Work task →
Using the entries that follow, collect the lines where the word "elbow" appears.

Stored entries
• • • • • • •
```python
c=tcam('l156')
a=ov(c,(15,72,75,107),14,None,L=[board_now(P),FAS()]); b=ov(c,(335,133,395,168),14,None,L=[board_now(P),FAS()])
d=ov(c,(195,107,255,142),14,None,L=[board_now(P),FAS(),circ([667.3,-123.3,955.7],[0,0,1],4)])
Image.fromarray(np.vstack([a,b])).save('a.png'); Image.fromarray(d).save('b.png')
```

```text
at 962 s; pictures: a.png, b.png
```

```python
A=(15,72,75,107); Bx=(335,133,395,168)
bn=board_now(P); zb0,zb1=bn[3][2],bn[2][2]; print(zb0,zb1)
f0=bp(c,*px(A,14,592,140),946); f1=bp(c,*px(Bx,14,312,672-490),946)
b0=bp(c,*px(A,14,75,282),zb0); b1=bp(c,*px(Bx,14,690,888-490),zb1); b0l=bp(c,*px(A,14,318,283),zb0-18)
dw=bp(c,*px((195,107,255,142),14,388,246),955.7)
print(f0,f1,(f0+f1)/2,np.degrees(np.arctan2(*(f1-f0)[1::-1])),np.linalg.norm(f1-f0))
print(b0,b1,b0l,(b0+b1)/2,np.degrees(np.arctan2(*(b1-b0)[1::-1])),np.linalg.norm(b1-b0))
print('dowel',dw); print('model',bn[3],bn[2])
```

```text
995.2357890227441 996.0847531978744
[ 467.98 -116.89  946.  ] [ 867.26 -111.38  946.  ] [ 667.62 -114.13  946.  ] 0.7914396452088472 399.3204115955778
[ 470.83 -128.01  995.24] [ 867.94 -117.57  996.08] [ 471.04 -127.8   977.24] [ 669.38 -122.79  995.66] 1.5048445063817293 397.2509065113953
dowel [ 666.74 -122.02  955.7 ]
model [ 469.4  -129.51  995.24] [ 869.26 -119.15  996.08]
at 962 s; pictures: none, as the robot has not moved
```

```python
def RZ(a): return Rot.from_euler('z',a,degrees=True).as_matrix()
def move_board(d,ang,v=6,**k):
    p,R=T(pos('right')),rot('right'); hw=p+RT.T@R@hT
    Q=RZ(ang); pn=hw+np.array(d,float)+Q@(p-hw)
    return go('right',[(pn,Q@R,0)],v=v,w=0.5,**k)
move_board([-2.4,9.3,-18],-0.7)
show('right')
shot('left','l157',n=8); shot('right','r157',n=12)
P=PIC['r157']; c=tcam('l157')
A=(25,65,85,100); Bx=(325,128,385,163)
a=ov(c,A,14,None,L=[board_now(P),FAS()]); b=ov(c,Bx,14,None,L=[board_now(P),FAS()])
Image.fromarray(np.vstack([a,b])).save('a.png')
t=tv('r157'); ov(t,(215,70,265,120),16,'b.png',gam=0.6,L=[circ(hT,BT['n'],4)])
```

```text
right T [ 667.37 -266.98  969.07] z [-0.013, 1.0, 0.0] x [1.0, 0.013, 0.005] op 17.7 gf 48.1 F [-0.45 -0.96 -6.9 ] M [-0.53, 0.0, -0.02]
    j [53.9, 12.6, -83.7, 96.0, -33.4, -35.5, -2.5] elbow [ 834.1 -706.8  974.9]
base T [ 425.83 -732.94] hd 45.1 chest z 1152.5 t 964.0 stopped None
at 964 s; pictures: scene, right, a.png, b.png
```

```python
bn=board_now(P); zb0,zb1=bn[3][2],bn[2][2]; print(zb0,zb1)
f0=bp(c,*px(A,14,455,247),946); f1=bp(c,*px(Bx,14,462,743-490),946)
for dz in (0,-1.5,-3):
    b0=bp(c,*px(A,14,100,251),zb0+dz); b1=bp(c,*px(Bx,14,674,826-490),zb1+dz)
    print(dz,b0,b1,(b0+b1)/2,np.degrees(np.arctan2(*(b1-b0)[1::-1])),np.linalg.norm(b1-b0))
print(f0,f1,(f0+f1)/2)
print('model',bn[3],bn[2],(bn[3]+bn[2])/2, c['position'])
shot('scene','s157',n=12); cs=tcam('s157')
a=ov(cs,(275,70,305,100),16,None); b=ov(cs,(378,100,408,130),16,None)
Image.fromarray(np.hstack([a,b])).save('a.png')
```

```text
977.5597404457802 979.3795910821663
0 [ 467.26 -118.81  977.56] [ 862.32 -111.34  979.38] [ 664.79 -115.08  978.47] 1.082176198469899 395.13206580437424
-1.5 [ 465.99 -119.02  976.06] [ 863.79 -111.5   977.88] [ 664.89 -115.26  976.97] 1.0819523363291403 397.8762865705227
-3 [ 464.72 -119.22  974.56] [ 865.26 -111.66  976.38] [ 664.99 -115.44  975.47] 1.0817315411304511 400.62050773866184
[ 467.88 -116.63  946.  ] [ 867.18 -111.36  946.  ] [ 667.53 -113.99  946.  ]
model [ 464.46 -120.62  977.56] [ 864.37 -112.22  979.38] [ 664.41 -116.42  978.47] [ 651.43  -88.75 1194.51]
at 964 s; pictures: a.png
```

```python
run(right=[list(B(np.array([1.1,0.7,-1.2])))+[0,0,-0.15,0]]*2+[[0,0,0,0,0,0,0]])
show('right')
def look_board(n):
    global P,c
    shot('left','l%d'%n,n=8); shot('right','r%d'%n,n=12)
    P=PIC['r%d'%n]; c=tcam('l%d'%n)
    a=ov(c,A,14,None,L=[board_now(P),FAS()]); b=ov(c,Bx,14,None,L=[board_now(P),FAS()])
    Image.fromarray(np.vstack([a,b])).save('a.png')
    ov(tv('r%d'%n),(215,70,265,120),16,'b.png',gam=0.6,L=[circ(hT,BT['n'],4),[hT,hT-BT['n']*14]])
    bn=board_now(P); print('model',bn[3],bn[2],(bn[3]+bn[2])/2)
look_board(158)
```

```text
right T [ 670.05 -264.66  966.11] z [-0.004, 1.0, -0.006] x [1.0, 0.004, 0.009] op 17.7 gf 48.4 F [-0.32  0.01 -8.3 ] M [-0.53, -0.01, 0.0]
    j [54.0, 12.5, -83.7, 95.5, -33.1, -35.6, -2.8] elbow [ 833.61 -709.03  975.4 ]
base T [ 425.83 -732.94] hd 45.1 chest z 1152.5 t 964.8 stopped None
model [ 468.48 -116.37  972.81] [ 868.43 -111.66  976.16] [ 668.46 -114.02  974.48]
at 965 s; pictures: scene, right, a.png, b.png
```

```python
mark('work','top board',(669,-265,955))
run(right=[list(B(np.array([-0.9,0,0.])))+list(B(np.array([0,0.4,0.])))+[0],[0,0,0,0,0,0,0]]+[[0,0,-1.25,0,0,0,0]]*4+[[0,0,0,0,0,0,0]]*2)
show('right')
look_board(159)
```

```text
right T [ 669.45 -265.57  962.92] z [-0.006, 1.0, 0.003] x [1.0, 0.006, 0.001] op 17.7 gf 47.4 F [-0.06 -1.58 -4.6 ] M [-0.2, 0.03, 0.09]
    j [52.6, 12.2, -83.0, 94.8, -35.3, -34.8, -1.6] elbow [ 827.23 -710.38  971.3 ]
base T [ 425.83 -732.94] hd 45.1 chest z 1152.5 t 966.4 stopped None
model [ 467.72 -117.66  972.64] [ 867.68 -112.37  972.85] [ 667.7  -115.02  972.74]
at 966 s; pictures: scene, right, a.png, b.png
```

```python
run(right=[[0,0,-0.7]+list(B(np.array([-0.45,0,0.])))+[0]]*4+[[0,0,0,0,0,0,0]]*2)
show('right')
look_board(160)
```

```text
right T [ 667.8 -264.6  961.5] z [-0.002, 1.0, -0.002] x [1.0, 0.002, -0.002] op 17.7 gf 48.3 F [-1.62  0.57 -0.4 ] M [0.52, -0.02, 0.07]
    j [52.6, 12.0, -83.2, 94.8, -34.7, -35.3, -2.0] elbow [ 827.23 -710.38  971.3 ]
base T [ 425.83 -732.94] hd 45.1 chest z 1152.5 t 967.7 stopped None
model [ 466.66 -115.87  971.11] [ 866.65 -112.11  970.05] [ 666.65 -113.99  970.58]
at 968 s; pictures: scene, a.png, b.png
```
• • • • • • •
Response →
    j [53.9, 12.6, -83.7, 96.0, -33.4, -35.5, -2.5] elbow [ 834.1 -706.8  974.9]
    j [54.0, 12.5, -83.7, 95.5, -33.1, -35.6, -2.8] elbow [ 833.61 -709.03  975.4 ]
    j [52.6, 12.2, -83.0, 94.8, -35.3, -34.8, -1.6] elbow [ 827.23 -710.38  971.3 ]
    j [52.6, 12.0, -83.2, 94.8, -34.7, -35.3, -2.0] elbow [ 827.23 -710.38  971.3 ]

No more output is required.